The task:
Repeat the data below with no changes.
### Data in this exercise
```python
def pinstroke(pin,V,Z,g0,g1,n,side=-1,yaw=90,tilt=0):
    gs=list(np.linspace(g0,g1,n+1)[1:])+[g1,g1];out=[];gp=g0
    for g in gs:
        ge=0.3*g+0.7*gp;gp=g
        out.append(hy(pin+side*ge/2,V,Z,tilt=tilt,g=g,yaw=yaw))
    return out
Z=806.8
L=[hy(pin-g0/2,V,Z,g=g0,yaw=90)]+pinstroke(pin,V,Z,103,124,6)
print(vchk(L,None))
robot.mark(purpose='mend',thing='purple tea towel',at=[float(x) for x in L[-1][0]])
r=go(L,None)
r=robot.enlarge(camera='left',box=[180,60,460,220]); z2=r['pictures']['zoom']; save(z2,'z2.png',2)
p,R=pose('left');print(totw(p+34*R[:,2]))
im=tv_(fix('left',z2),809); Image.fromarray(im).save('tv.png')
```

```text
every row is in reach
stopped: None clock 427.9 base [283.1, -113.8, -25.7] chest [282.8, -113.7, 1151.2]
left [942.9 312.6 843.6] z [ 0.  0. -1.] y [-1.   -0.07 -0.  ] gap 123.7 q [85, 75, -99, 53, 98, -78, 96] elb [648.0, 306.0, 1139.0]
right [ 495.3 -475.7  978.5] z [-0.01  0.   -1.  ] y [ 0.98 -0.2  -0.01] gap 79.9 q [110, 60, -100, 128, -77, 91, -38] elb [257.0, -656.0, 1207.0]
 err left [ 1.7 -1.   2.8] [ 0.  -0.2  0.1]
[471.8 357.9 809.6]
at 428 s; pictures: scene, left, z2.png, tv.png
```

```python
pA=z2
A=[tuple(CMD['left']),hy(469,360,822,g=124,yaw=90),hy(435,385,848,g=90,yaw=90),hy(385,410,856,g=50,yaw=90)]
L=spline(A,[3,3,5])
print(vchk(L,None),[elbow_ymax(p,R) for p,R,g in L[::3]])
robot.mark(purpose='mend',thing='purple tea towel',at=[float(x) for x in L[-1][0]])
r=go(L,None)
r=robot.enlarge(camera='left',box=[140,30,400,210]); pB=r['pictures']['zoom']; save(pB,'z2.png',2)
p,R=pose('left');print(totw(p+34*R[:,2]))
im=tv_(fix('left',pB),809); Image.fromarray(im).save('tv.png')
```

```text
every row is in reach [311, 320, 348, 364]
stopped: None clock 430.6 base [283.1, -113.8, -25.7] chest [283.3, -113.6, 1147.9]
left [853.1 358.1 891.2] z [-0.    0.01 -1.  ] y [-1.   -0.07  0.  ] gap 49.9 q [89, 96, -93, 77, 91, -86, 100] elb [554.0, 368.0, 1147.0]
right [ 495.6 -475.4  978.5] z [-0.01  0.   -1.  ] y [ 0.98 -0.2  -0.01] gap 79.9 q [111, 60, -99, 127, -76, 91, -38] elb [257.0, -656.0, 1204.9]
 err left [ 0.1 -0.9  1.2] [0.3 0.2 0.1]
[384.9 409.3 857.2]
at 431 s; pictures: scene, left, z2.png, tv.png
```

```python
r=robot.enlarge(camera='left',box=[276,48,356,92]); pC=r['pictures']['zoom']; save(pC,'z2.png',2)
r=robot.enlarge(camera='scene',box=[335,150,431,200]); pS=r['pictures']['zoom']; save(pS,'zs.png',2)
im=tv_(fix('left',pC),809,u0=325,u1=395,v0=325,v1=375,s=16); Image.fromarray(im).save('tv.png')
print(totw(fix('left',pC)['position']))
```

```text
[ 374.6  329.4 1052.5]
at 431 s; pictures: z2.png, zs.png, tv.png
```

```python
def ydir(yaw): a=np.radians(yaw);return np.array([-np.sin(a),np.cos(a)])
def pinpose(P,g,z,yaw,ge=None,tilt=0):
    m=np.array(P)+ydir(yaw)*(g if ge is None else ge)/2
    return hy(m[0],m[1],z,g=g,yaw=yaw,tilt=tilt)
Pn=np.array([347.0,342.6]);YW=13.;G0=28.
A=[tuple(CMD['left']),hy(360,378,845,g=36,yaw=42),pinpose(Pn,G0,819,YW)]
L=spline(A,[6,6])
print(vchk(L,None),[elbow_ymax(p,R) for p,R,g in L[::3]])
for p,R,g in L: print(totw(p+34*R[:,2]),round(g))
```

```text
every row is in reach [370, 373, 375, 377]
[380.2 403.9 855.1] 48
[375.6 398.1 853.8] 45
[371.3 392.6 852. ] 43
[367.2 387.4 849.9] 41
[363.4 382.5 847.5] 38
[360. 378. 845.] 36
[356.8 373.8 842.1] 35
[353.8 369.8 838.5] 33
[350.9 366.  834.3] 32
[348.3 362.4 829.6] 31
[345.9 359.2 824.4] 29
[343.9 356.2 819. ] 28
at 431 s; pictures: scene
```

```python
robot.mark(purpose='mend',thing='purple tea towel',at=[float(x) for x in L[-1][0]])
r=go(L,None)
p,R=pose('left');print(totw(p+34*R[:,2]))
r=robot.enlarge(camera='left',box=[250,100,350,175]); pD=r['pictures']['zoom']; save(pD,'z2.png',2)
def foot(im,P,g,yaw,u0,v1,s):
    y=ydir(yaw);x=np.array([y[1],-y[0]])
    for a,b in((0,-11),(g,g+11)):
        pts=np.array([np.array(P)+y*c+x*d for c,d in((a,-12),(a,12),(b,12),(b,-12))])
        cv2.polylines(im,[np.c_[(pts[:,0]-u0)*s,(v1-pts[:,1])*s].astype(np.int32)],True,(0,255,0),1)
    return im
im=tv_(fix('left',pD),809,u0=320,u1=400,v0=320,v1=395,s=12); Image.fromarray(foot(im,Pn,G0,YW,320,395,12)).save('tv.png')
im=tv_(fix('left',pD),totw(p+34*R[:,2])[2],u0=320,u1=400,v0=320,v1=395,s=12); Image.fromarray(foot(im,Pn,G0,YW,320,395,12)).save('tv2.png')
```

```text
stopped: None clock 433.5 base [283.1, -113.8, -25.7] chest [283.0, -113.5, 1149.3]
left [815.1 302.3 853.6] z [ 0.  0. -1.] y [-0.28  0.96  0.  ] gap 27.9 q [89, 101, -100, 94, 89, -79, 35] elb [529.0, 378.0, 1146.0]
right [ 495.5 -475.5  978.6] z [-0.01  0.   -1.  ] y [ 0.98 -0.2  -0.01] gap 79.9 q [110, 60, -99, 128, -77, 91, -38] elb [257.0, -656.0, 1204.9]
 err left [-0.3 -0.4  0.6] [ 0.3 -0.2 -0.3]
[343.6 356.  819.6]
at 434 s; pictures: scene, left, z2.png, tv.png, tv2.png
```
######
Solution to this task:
```python
def pinstroke(pin,V,Z,g0,g1,n,side=-1,yaw=90,tilt=0):
    gs=list(np.linspace(g0,g1,n+1)[1:])+[g1,g1];out=[];gp=g0
    for g in gs:
        ge=0.3*g+0.7*gp;gp=g
        out.append(hy(pin+side*ge/2,V,Z,tilt=tilt,g=g,yaw=yaw))
    return out
Z=806.8
L=[hy(pin-g0/2,V,Z,g=g0,yaw=90)]+pinstroke(pin,V,Z,103,124,6)
print(vchk(L,None))
robot.mark(purpose='mend',thing='purple tea towel',at=[float(x) for x in L[-1][0]])
r=go(L,None)
r=robot.enlarge(camera='left',box=[180,60,460,220]); z2=r['pictures']['zoom']; save(z2,'z2.png',2)
p,R=pose('left');print(totw(p+34*R[:,2]))
im=tv_(fix('left',z2),809); Image.fromarray(im).save('tv.png')
```

```text
every row is in reach
stopped: None clock 427.9 base [283.1, -113.8, -25.7] chest [282.8, -113.7, 1151.2]
left [942.9 312.6 843.6] z [ 0.  0. -1.] y [-1.   -0.07 -0.  ] gap 123.7 q [85, 75, -99, 53, 98, -78, 96] elb [648.0, 306.0, 1139.0]
right [ 495.3 -475.7  978.5] z [-0.01  0.   -1.  ] y [ 0.98 -0.2  -0.01] gap 79.9 q [110, 60, -100, 128, -77, 91, -38] elb [257.0, -656.0, 1207.0]
 err left [ 1.7 -1.   2.8] [ 0.  -0.2  0.1]
[471.8 357.9 809.6]
at 428 s; pictures: scene, left, z2.png, tv.png
```

```python
pA=z2
A=[tuple(CMD['left']),hy(469,360,822,g=124,yaw=90),hy(435,385,848,g=90,yaw=90),hy(385,410,856,g=50,yaw=90)]
L=spline(A,[3,3,5])
print(vchk(L,None),[elbow_ymax(p,R) for p,R,g in L[::3]])
robot.mark(purpose='mend',thing='purple tea towel',at=[float(x) for x in L[-1][0]])
r=go(L,None)
r=robot.enlarge(camera='left',box=[140,30,400,210]); pB=r['pictures']['zoom']; save(pB,'z2.png',2)
p,R=pose('left');print(totw(p+34*R[:,2]))
im=tv_(fix('left',pB),809); Image.fromarray(im).save('tv.png')
```

```text
every row is in reach [311, 320, 348, 364]
stopped: None clock 430.6 base [283.1, -113.8, -25.7] chest [283.3, -113.6, 1147.9]
left [853.1 358.1 891.2] z [-0.    0.01 -1.  ] y [-1.   -0.07  0.  ] gap 49.9 q [89, 96, -93, 77, 91, -86, 100] elb [554.0, 368.0, 1147.0]
right [ 495.6 -475.4  978.5] z [-0.01  0.   -1.  ] y [ 0.98 -0.2  -0.01] gap 79.9 q [111, 60, -99, 127, -76, 91, -38] elb [257.0, -656.0, 1204.9]
 err left [ 0.1 -0.9  1.2] [0.3 0.2 0.1]
[384.9 409.3 857.2]
at 431 s; pictures: scene, left, z2.png, tv.png
```

```python
r=robot.enlarge(camera='left',box=[276,48,356,92]); pC=r['pictures']['zoom']; save(pC,'z2.png',2)
r=robot.enlarge(camera='scene',box=[335,150,431,200]); pS=r['pictures']['zoom']; save(pS,'zs.png',2)
im=tv_(fix('left',pC),809,u0=325,u1=395,v0=325,v1=375,s=16); Image.fromarray(im).save('tv.png')
print(totw(fix('left',pC)['position']))
```

```text
[ 374.6  329.4 1052.5]
at 431 s; pictures: z2.png, zs.png, tv.png
```

```python
def ydir(yaw): a=np.radians(yaw);return np.array([-np.sin(a),np.cos(a)])
def pinpose(P,g,z,yaw,ge=None,tilt=0):
    m=np.array(P)+ydir(yaw)*(g if ge is None else ge)/2
    return hy(m[0],m[1],z,g=g,yaw=yaw,tilt=tilt)
Pn=np.array([347.0,342.6]);YW=13.;G0=28.
A=[tuple(CMD['left']),hy(360,378,845,g=36,yaw=42),pinpose(Pn,G0,819,YW)]
L=spline(A,[6,6])
print(vchk(L,None),[elbow_ymax(p,R) for p,R,g in L[::3]])
for p,R,g in L: print(totw(p+34*R[:,2]),round(g))
```

```text
every row is in reach [370, 373, 375, 377]
[380.2 403.9 855.1] 48
[375.6 398.1 853.8] 45
[371.3 392.6 852. ] 43
[367.2 387.4 849.9] 41
[363.4 382.5 847.5] 38
[360. 378. 845.] 36
[356.8 373.8 842.1] 35
[353.8 369.8 838.5] 33
[350.9 366.  834.3] 32
[348.3 362.4 829.6] 31
[345.9 359.2 824.4] 29
[343.9 356.2 819. ] 28
at 431 s; pictures: scene
```

```python
robot.mark(purpose='mend',thing='purple tea towel',at=[float(x) for x in L[-1][0]])
r=go(L,None)
p,R=pose('left');print(totw(p+34*R[:,2]))
r=robot.enlarge(camera='left',box=[250,100,350,175]); pD=r['pictures']['zoom']; save(pD,'z2.png',2)
def foot(im,P,g,yaw,u0,v1,s):
    y=ydir(yaw);x=np.array([y[1],-y[0]])
    for a,b in((0,-11),(g,g+11)):
        pts=np.array([np.array(P)+y*c+x*d for c,d in((a,-12),(a,12),(b,12),(b,-12))])
        cv2.polylines(im,[np.c_[(pts[:,0]-u0)*s,(v1-pts[:,1])*s].astype(np.int32)],True,(0,255,0),1)
    return im
im=tv_(fix('left',pD),809,u0=320,u1=400,v0=320,v1=395,s=12); Image.fromarray(foot(im,Pn,G0,YW,320,395,12)).save('tv.png')
im=tv_(fix('left',pD),totw(p+34*R[:,2])[2],u0=320,u1=400,v0=320,v1=395,s=12); Image.fromarray(foot(im,Pn,G0,YW,320,395,12)).save('tv2.png')
```

```text
stopped: None clock 433.5 base [283.1, -113.8, -25.7] chest [283.0, -113.5, 1149.3]
left [815.1 302.3 853.6] z [ 0.  0. -1.] y [-0.28  0.96  0.  ] gap 27.9 q [89, 101, -100, 94, 89, -79, 35] elb [529.0, 378.0, 1146.0]
right [ 495.5 -475.5  978.6] z [-0.01  0.   -1.  ] y [ 0.98 -0.2  -0.01] gap 79.9 q [110, 60, -99, 128, -77, 91, -38] elb [257.0, -656.0, 1204.9]
 err left [-0.3 -0.4  0.6] [ 0.3 -0.2 -0.3]
[343.6 356.  819.6]
at 434 s; pictures: scene, left, z2.png, tv.png, tv2.png
```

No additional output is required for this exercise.